2. Excitement transduction lack. Excitement transmission retardation depends on synapses and associative neurons quantity.

3. Summation is accumulation (summing) effects of subliminal stimuli; one subliminal stimulus does not give any answer reaction because presynaptic ending releases too few mediator. It has been first described by Russian physiologist Ivan Sechenov in 1863.

There are two main summation types:

a) temporary (consequent) - when one nerve fiber is stimulated repeatedly with subliminal stimuli frequently, these stimuli are summed up to give response in the muscle; as a summation result sufficient mediator quantity is released and answer reflectory reaction occurs; example: sneezing reflex occurs at stimulus prolonged action to nasal mucosa receptors;

b) spatial - when two afferent nerve fibers supplying a muscle are stimulated separately with subliminal stimulus, there is no response; but, if both the nerve fibers are stimulated together with stimulus of same strength, the muscle contracts - this is called spatial summation; with other words, space summation occurs at simultaneous irritation of different sensory nerves conducting excitement in one and the same nervous center; its role is in fatigue liquidating (activity type changing); example: semitendineal muscle contraction reflectory contraction at simultaneous tibular and fibular nerves subliminal irritation because subliminal irritation of one nerves from them does not cause any contraction.

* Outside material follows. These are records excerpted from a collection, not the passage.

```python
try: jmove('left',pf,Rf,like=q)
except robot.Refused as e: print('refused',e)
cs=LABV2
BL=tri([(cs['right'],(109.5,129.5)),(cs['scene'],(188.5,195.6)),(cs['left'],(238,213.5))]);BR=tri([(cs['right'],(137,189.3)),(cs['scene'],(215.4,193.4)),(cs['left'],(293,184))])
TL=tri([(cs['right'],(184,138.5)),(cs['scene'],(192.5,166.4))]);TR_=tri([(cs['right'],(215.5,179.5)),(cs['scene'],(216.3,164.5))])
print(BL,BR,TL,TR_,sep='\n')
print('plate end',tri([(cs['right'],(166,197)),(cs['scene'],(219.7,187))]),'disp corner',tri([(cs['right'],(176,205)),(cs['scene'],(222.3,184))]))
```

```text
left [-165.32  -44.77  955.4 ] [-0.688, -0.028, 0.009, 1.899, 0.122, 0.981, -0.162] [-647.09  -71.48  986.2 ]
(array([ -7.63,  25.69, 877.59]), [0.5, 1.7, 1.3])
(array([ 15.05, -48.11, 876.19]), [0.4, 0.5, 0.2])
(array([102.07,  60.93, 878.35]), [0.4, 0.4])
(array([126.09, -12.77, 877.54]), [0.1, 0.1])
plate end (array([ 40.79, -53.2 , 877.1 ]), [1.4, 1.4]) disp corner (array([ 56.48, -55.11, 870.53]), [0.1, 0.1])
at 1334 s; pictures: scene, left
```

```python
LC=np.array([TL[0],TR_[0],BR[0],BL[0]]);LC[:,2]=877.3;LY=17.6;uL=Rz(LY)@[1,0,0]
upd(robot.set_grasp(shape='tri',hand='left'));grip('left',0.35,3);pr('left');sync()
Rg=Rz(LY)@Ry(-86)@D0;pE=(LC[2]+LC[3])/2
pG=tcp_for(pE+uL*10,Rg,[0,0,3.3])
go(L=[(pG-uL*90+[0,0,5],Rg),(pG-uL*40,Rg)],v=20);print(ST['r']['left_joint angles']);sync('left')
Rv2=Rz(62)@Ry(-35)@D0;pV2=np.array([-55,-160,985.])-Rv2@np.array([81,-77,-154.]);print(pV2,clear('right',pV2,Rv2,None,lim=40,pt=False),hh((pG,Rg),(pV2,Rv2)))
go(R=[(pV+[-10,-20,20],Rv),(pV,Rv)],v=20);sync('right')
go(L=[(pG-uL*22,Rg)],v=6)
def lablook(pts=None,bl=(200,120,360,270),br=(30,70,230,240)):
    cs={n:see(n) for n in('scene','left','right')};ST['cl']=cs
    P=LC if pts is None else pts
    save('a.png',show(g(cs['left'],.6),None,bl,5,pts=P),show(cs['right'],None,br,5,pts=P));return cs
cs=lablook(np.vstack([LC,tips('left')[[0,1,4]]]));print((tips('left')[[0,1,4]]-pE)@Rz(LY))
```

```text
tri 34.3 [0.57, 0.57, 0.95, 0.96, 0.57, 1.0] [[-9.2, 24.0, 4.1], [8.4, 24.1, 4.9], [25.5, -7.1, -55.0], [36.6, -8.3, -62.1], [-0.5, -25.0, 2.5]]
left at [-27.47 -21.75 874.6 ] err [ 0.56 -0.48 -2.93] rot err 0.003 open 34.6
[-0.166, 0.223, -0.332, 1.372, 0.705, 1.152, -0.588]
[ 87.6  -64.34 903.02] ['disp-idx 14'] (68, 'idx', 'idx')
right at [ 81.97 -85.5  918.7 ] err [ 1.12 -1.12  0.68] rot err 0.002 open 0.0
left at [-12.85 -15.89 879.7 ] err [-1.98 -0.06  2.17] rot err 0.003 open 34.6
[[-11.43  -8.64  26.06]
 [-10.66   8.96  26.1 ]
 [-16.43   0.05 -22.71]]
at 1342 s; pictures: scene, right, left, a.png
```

4. Excitement rhythm transformation. Nervous centers are able to transform frequency and rhythm of coming impulses 2 main types:

a) reducing -

• in synapses – 3-5 EPSP (exciting post-synaptic potentials) will give just 1 action potential;

• if impulses come in nervous center with a frequency which is bigger than this nervous center lability than this nervous center will answer with rate corresponding to its abilities id est with more rare impulsation;

b) increasing –

• space summation is in the base of it;

• nervous center can answer with a series of impulses to a singular irritation coming outside.

5. Automatism. It is a distinguishing feature of vital nervous centers.

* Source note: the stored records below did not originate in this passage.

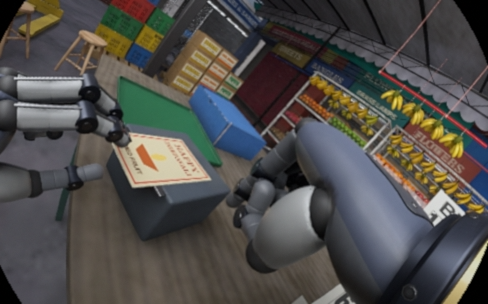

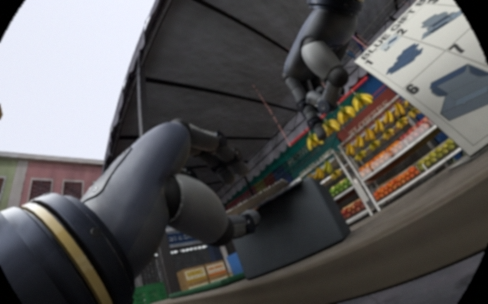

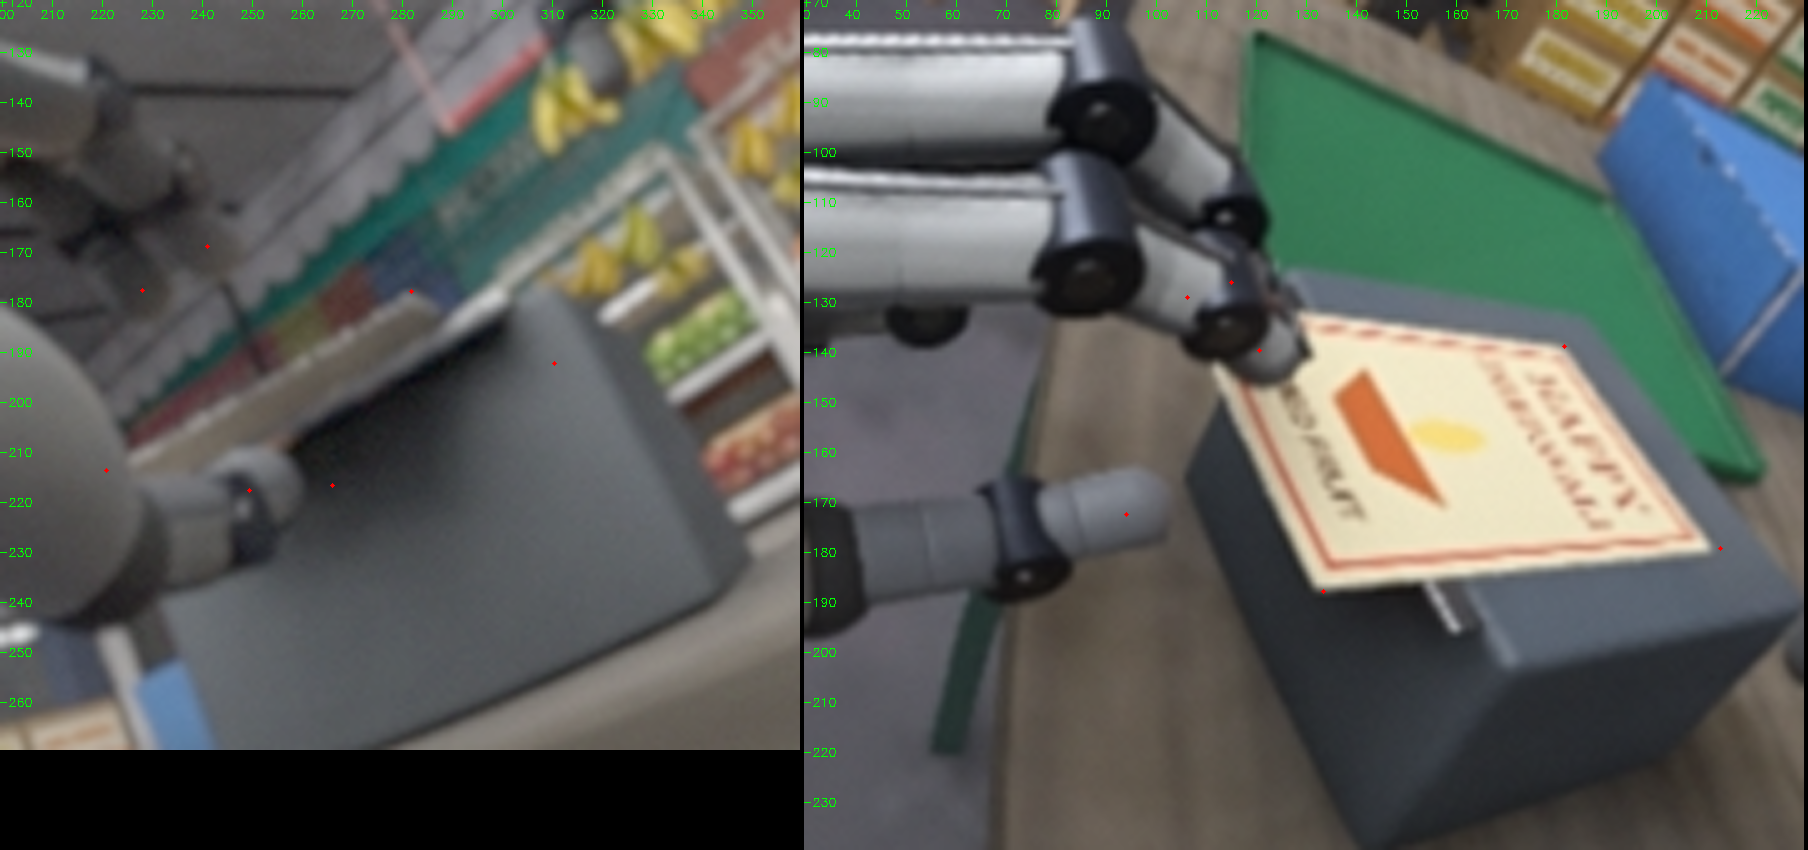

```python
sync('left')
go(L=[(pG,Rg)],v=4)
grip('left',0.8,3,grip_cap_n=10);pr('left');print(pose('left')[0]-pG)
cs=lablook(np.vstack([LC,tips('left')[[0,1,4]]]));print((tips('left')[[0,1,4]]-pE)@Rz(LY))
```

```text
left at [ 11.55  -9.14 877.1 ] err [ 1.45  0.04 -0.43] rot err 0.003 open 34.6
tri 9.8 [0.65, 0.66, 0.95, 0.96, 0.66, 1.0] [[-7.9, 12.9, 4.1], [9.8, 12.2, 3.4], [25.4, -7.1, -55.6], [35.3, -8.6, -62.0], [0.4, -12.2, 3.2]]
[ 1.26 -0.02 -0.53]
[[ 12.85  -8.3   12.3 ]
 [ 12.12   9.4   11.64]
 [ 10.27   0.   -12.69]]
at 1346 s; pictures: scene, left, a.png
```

6. Chemothropy is selective high sensitivity to chemicals action. For instance, carbonic acid chemothropy to respiratory center.

7. Reflectory afteraction is expressed in following: answer reflectory reaction is present during some time after stimulus action stoppage. Afteraction duration can be more than stimulus duration in many times. There exists direct dependence: the stronger and more durable irritation acts to the receptor, the more durable is afteraction. This feature reasons are in following: trace depolarization, nervous impulses circulation (ring connection existence between neurons of a given center).

8. Tiredness – they belong to the structures with the biggest tiredness among all nervous system parts. It is determined by nervous center low lability. It is expressed in reflectory answer gradual decreasing and further stoppage in a case of prolonged stimulus action. It is a result of synaptic transmission disorder.

9. Rhythmical activity. All neurons can be divided into 2 groups:

a) “silent”:

• they are non-excited without irritation;

• they answer only to epiliminal stimuli;

• they answer only to stimulating actions;

b) “rhythmically active”:

• they are excited without stimulus;

• they react even to subliminal stimuli;

• they give reaction both to stimulating and to inhibitory actions.

Mechanism: ring connection between neurons.

Role:

• CNS sensitivity increasing to the stimulus;

• CNS functional possibilities expanding;

• CNS flexibility and plasticity providing.